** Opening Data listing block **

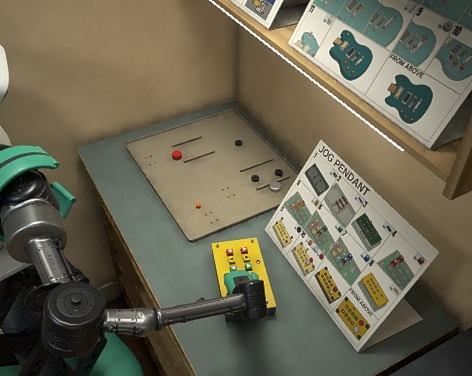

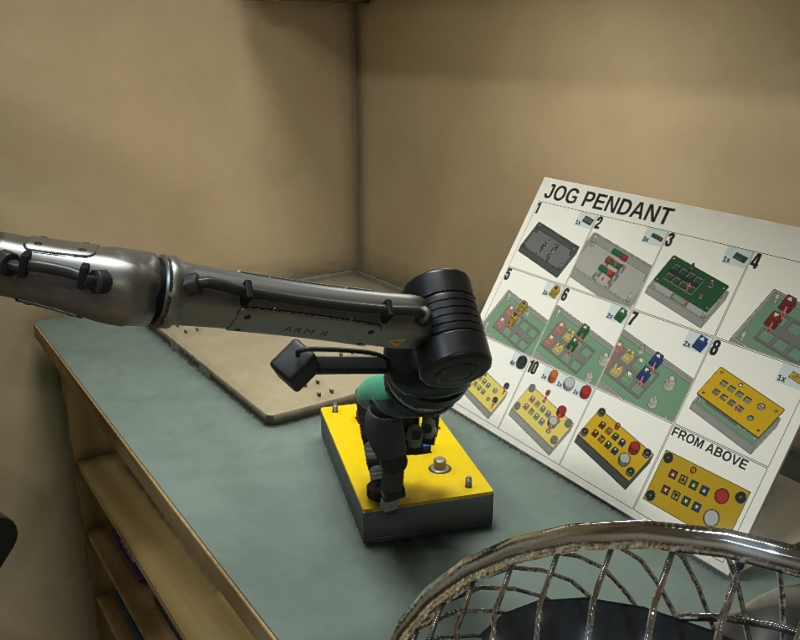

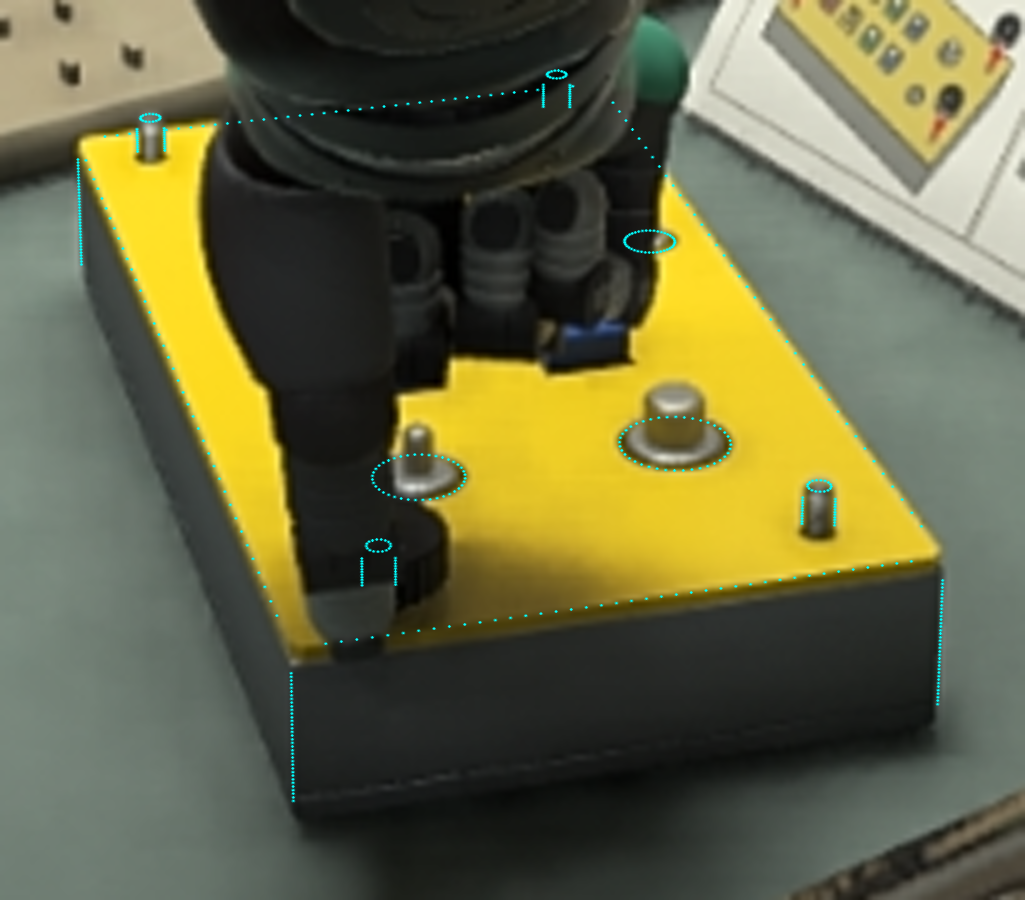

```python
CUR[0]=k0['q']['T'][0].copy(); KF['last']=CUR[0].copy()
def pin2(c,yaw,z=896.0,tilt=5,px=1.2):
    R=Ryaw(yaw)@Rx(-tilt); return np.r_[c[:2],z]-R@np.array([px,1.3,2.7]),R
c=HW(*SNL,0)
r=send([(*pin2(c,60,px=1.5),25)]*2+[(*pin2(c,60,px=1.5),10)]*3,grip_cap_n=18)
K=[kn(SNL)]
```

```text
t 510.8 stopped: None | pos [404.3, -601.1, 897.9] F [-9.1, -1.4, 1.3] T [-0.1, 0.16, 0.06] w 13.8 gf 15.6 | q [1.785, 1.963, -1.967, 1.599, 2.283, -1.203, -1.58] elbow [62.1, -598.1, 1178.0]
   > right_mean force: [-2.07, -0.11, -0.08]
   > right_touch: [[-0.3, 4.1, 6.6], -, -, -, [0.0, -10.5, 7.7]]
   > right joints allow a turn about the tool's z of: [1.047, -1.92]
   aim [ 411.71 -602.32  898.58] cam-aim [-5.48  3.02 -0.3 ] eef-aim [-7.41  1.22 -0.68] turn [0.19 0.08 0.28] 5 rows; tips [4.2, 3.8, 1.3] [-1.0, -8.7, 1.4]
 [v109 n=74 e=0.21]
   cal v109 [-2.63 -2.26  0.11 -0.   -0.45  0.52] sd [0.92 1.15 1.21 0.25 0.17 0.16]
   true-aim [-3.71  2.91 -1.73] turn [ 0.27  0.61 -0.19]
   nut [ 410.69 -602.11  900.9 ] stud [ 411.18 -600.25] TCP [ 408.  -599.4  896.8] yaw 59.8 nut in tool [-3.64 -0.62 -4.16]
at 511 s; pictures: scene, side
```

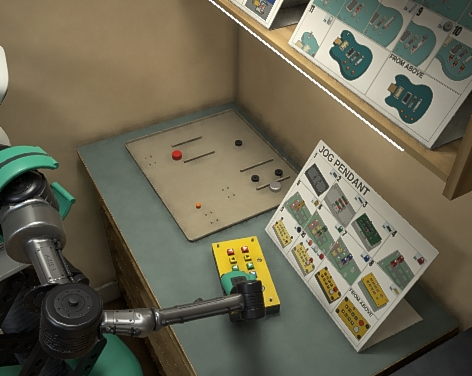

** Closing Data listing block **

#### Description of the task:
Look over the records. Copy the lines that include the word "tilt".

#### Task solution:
def pin2(c,yaw,z=896.0,tilt=5,px=1.2):
    R=Ryaw(yaw)@Rx(-tilt); return np.r_[c[:2],z]-R@np.array([px,1.3,2.7]),R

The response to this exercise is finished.